First-Principle Study On InAs And Ternarymixed Crystal Material InAs_1-xP_x

InAs is not only an important material optoelectronics, but also in nano-physics and chemistry with great value and scientific significance. As the representatives of Ⅲ-Ⅴ compound semiconductors, the InAs and InP have been widely applied in tunable and optoelectronic devices gearing to the rapid development of semiconductor technology. They have also been intensively studied on for this reason. InAs is one type of semiconductor with small direct band gap, and also one of the extremely important and versatile Ⅲ-Ⅴ semiconductor compound materials with the following prominent physical characteristics, such as higher carrier concentration, lower power consumption, higher mobility, high temperature resistance and anti-radiation. The recent years have seen a most commonly method to change the component of InAs to improve its performance for a wider application.The major target of this research is the electronic structure and optical properties of zinc-blende InAs semiconductor material and ternary mixed crystal-InAs1-xPx.
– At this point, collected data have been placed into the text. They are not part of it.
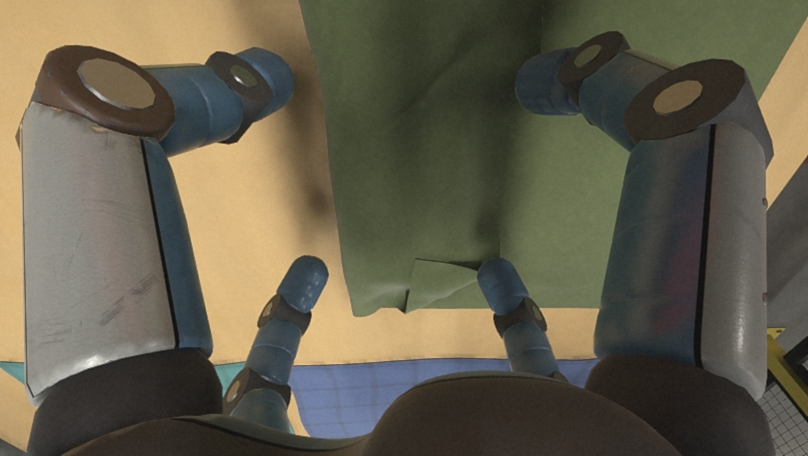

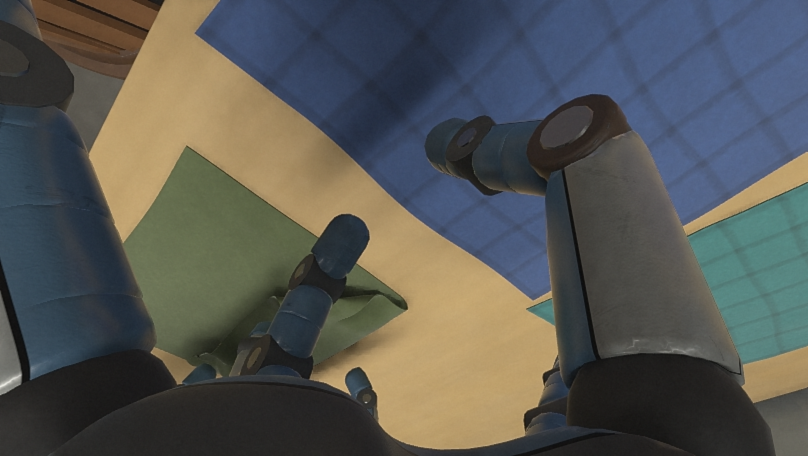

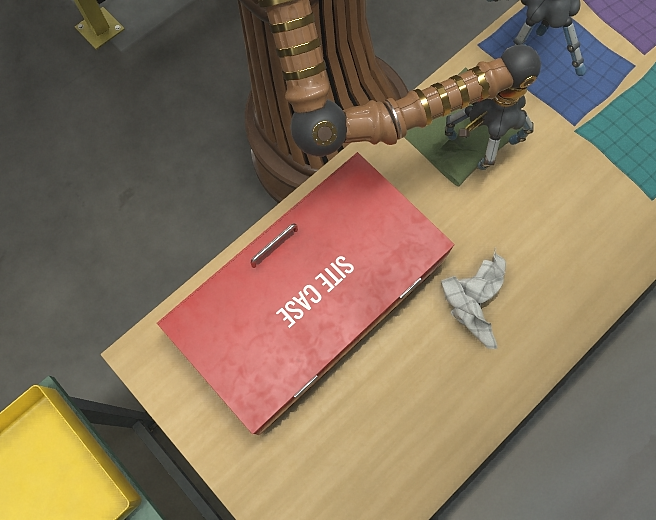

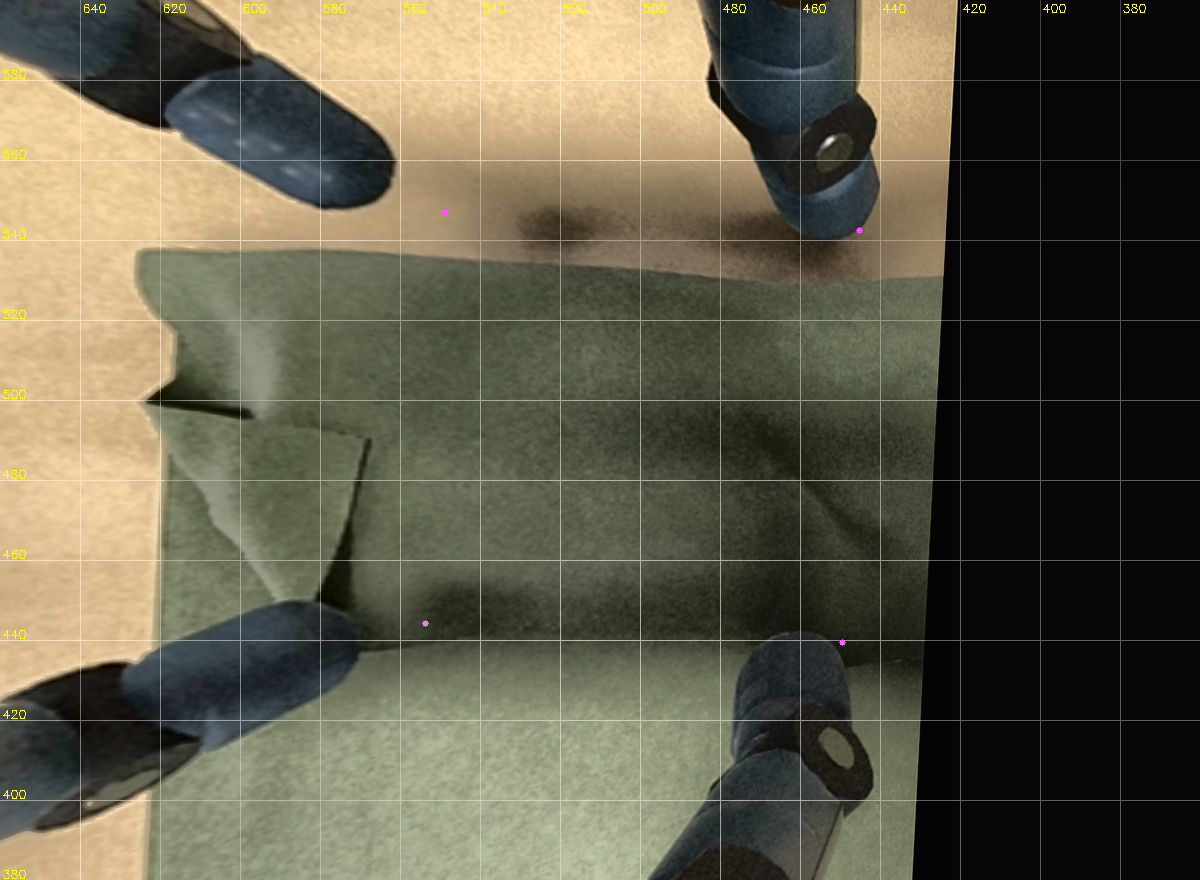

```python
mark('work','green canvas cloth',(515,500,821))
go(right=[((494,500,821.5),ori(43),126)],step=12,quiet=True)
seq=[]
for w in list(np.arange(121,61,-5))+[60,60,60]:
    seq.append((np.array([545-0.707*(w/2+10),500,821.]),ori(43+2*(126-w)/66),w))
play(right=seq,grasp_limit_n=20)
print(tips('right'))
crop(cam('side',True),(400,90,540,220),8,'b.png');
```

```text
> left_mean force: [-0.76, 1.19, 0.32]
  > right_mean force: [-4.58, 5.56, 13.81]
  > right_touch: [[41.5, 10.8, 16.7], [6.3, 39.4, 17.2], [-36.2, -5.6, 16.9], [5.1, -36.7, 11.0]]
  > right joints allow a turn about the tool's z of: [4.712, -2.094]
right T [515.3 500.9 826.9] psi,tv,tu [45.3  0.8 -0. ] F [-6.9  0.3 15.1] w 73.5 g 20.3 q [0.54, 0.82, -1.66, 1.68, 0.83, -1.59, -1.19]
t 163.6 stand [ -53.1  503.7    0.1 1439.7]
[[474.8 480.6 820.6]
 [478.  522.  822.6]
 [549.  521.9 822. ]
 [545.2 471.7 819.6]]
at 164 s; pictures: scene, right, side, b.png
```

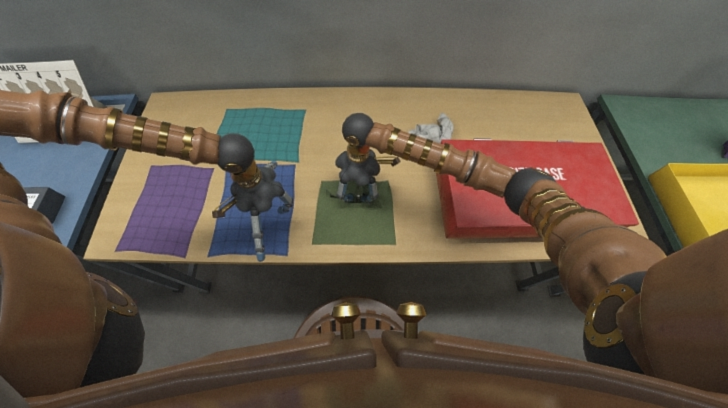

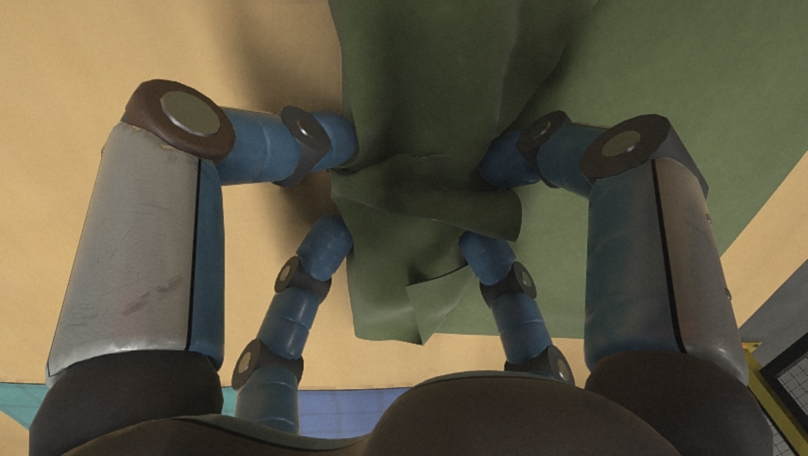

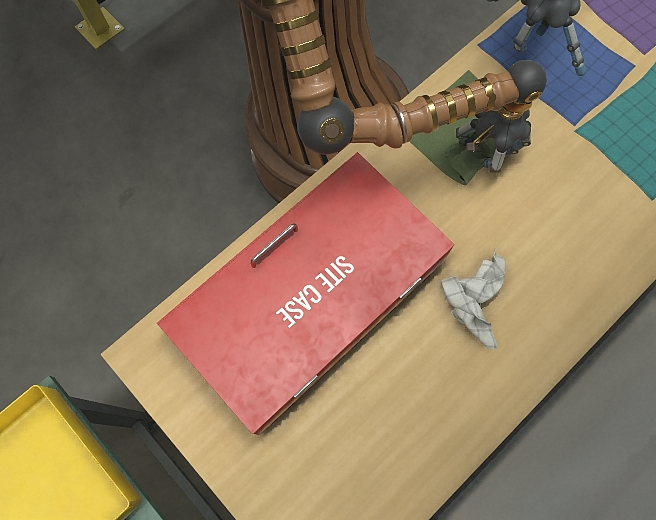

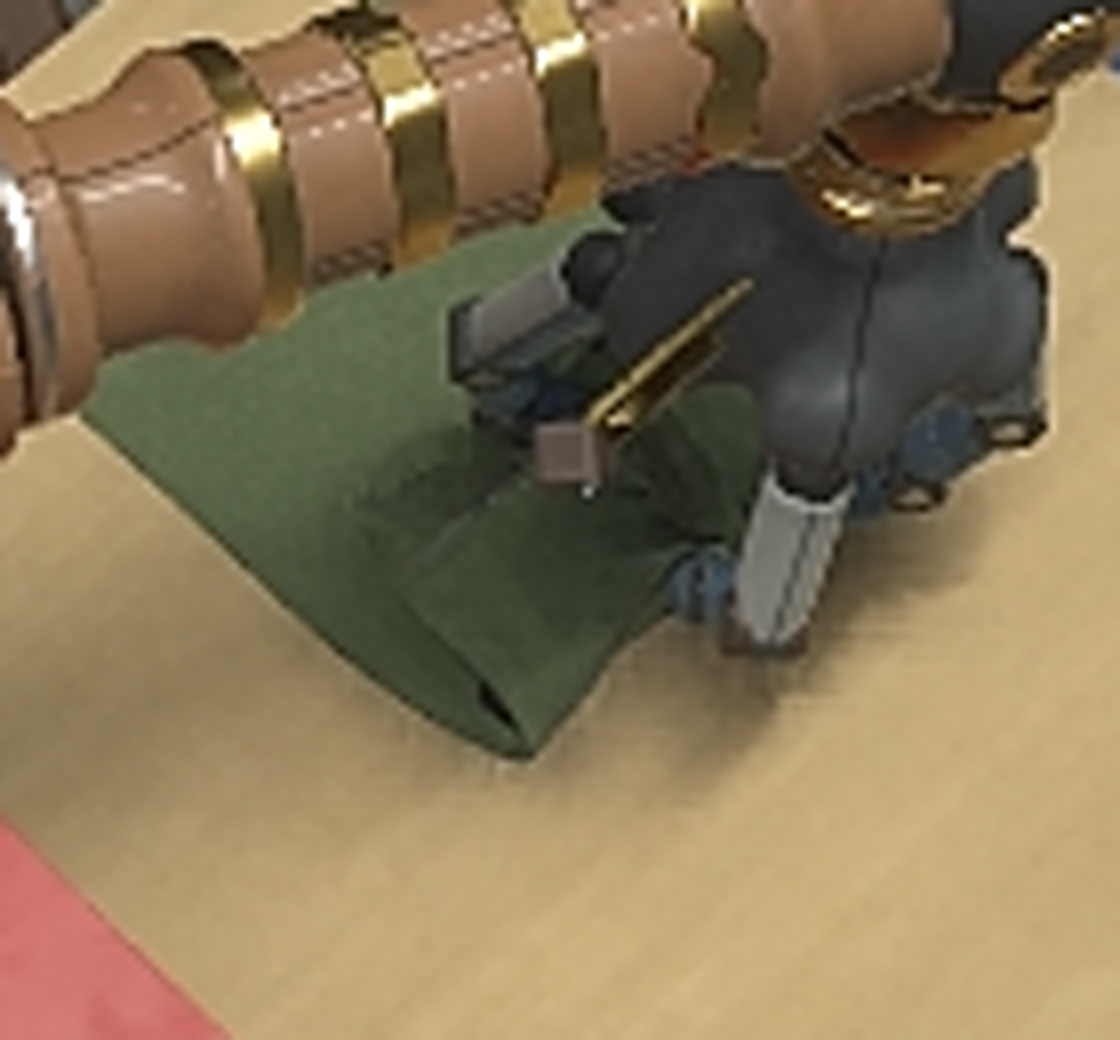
The following research procedure is taken:First, the first-principles methods based on the density functional theory are applied to calculate the InAs lattice constant after the structural optimization, and also the band gap, band gap correction, band structure and density of states on the basis of the lattice optimization. The approximate method applied is the WC gradient correction function method under the scheme of Generalized Gradient Approximation (GGA). Second, the ternary mixed crystal InAs1-xPx electronic structure is calculated. Finally, the InAs and ternary mixed crystal InAs1-xPx optical properties are calculate based on the first-principles methods.The main results of this paper are:First, after the structural optimization, the zinc-blende semiconductors InAs lattice constant is 6.13Awhich matches with the experimental value of 6.05A. When the composition of P is divided into 0,0.125,0.25......0.875,1.0, the corresponding lattice constant is decreasing. The band gap increases from Eg = 0eV. These above values are found to be consistent with the other theoretical results. Second, the ternary mixed crystal InAs1-xPx band gap is smaller than the experimental data, so the band gap value is modified by applying the formula method to be consistent with the experimental data. Finally, with the increase of P element component, the corresponding optical properties such as the dielectric function and loss of energy produce red shift.